I find the decision to drop the panel borders through the entire book interesting, just as i was reading some of Bryan Hitch's FF issues, where he does the same thing. As a formalist gesture, I'm not sure that bleeding every panel out into a loose gutter works, just as i'm not sure that you need to heavily border each panel as well. Scott McCloud must be licking his chops to put together another first person essay on the merits of borderless comics. There are moments where I want the eye to not be able to flow into the negative space between the panel, even with how careful Cooke has been with creating a lack of bad tangents through out the entire book. I think that I would want to limit the movement with the borders and bleed off others. (The short subway scene inthe book reminded me of Eisner's subway into to an old Spirit story, with the panel's being jostled back and forth like an out of control "E" train. The openness of the layouts always bothered me, as I was always terribly conscious of the ceiling, the closeness of the wall, the limits of my vision on a subway car. Anytime i draw a subway, i show the ceiling.)

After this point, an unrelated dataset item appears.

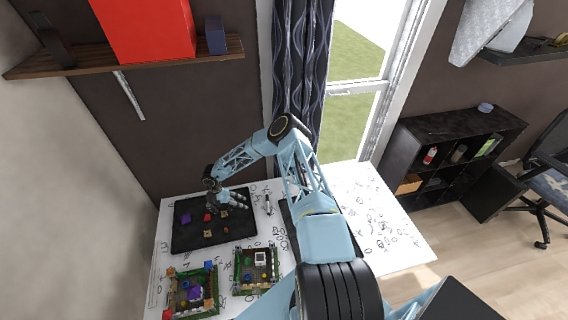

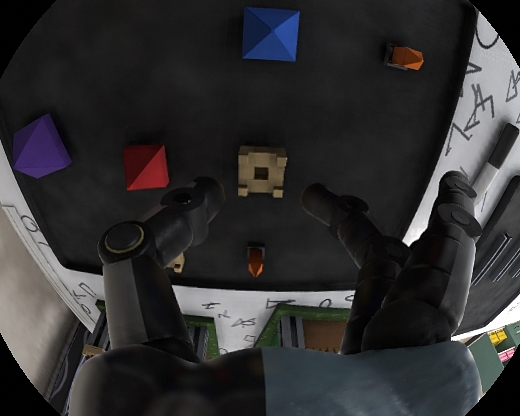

Is it perfect? No. Does Cooke's version of The Hunter kick some butt? yeah, its a solid read. In trying to hit the ball out of the park, however, I think that it falls a little short, but its a hell of a lot of work, and i'll be right there to pick up the next one next year when they release it. For now, it goes on the shelf next to Steranko's Chandler and my Black Lizard crime reissues of The Thin Man and The Long Goodbye.